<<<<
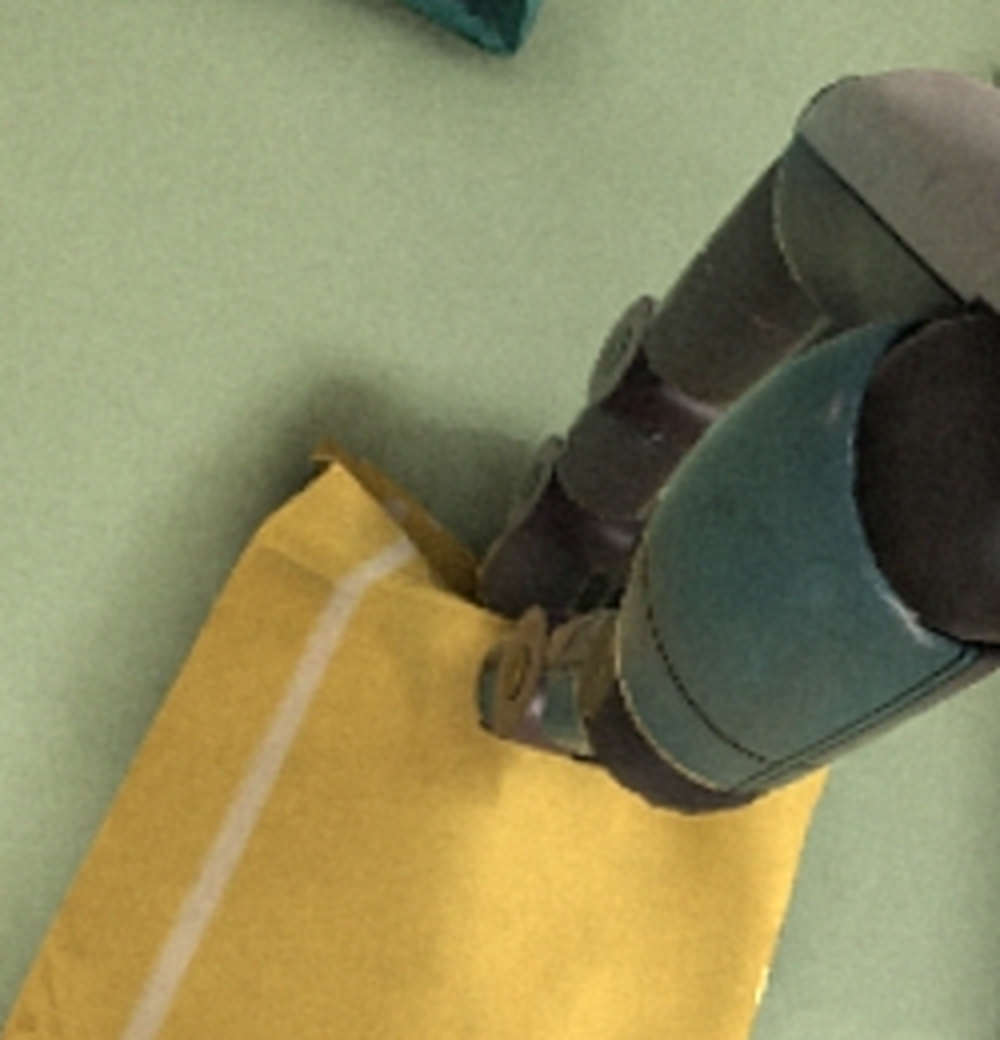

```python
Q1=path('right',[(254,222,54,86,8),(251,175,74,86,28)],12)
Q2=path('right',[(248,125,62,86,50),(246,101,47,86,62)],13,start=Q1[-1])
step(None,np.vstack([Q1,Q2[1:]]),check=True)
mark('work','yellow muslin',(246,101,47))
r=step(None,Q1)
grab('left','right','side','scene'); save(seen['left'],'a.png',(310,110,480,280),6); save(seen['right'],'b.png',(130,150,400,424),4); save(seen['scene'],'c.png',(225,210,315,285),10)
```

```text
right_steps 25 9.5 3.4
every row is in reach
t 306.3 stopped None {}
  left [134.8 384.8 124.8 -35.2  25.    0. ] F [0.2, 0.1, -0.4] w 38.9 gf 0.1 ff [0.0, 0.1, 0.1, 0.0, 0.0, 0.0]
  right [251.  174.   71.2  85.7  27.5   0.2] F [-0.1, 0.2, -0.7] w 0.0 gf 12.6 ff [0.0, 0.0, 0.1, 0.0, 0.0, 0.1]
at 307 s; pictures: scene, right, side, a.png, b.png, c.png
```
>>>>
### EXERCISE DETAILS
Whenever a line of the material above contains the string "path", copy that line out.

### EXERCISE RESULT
Q1=path('right',[(254,222,54,86,8),(251,175,74,86,28)],12)
Q2=path('right',[(248,125,62,86,50),(246,101,47,86,62)],13,start=Q1[-1])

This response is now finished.